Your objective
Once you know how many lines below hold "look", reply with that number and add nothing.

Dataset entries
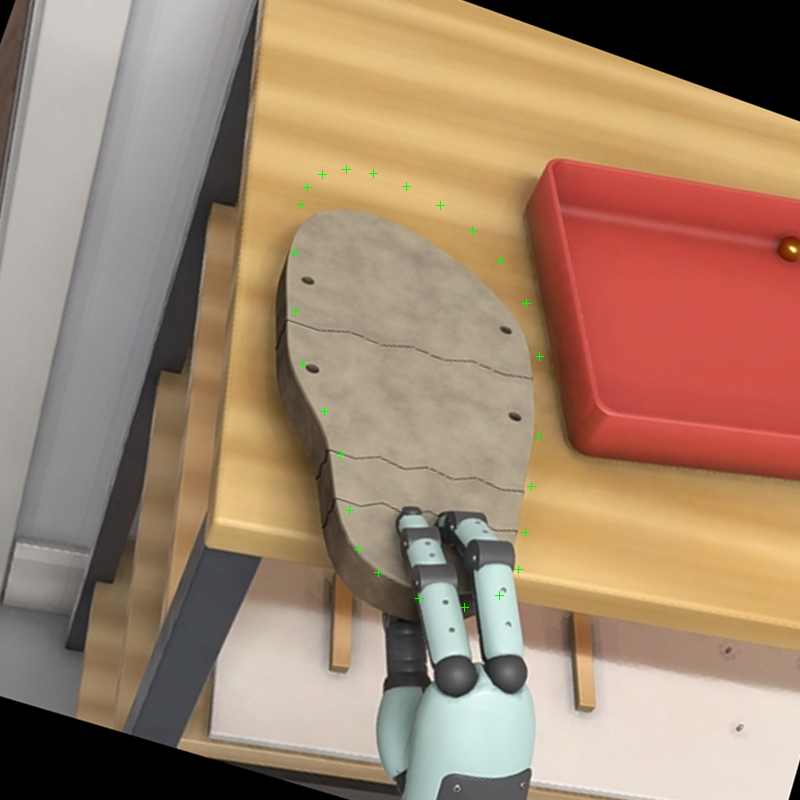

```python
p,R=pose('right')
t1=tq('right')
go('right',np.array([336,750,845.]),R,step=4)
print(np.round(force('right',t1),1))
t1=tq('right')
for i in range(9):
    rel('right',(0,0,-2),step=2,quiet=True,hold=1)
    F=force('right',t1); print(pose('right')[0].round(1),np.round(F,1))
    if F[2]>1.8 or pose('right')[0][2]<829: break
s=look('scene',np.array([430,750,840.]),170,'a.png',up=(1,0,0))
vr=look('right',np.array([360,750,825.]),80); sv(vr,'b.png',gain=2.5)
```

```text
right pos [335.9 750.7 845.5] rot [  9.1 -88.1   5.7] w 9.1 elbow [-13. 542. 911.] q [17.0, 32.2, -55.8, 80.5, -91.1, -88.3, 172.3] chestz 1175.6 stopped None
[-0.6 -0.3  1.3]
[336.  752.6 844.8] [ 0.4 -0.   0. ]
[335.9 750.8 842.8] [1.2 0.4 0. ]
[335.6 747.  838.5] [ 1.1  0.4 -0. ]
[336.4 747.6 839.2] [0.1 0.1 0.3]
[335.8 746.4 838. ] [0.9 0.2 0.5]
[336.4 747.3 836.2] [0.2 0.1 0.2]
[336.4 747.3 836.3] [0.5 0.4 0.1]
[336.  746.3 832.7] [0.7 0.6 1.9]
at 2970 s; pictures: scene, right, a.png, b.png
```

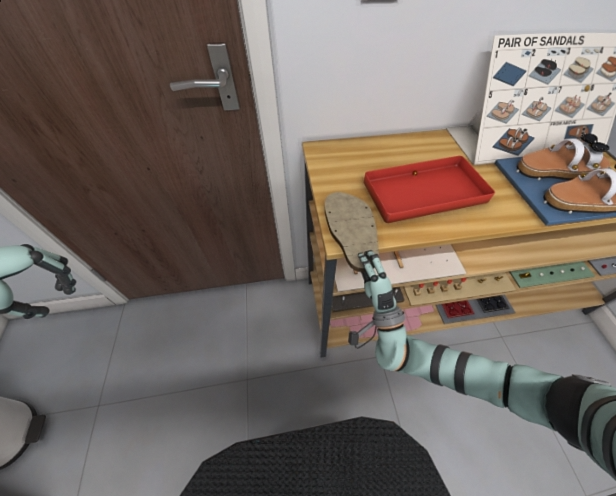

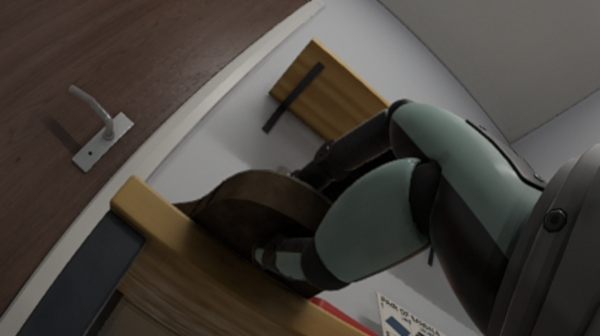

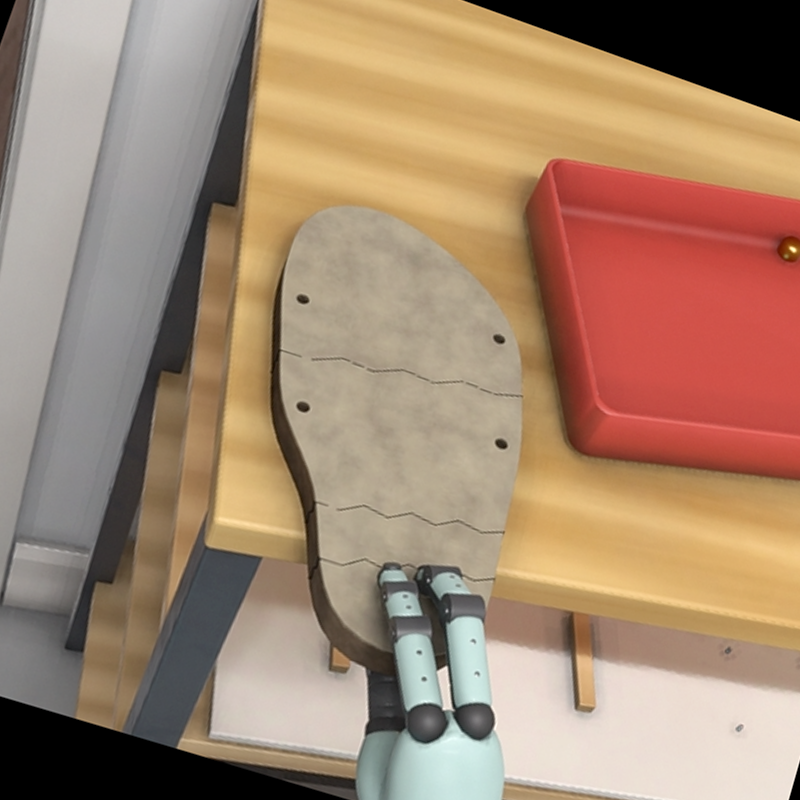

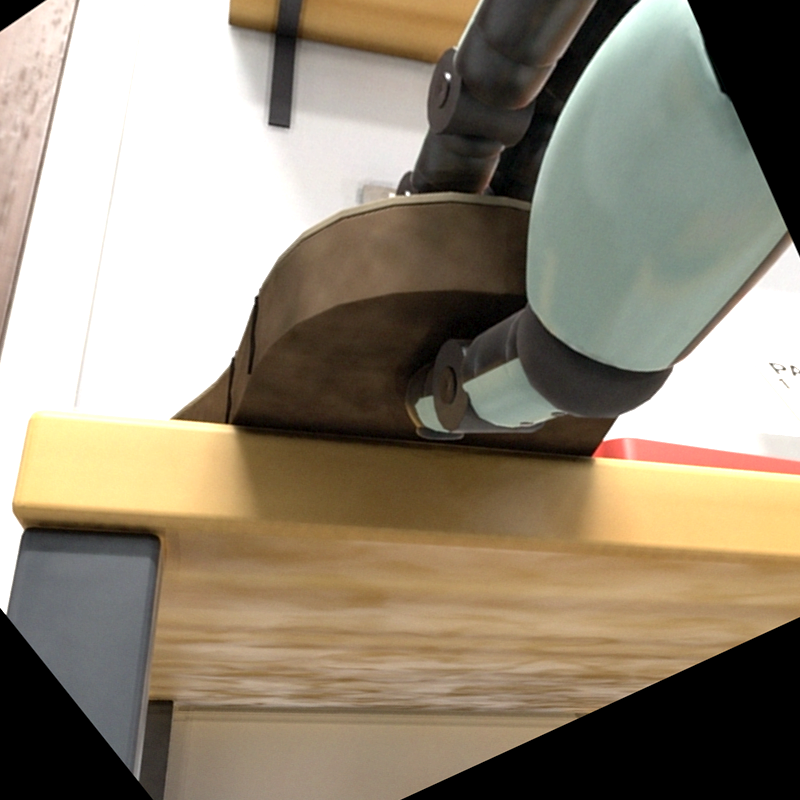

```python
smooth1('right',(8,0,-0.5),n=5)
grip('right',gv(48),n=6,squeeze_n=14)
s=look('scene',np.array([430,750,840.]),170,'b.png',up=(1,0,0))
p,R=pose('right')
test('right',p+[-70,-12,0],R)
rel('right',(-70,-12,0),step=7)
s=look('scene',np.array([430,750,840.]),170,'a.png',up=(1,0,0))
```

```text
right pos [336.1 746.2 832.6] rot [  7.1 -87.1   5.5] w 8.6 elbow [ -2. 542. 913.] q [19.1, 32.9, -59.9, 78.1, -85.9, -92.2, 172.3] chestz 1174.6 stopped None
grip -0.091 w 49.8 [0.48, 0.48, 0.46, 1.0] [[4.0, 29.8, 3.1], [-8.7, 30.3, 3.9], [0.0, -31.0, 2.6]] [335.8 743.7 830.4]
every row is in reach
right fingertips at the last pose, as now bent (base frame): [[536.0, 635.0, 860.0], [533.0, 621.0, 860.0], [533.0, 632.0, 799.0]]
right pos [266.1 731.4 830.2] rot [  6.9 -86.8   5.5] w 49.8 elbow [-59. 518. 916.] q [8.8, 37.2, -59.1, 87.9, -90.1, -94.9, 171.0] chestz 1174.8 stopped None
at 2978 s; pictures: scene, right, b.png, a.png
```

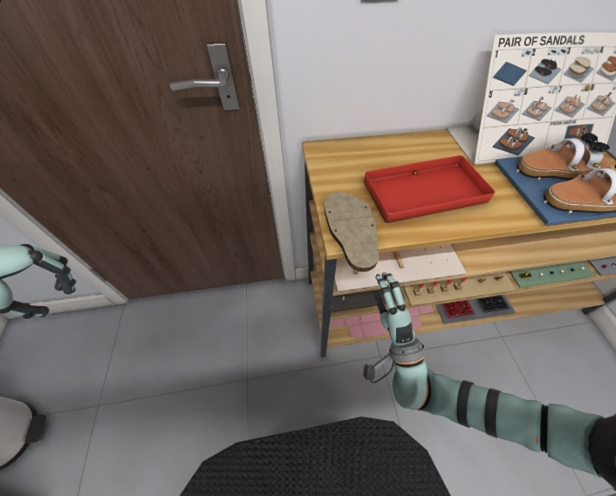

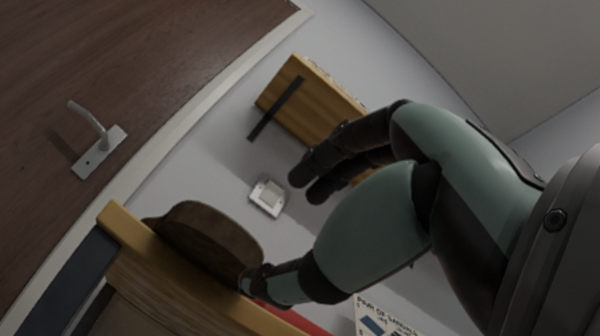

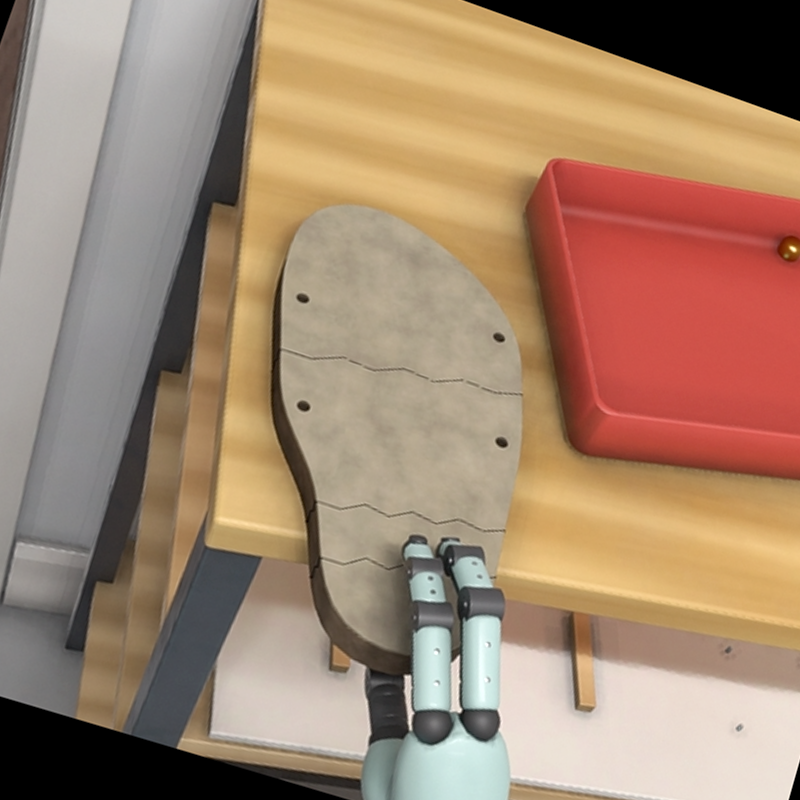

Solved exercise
4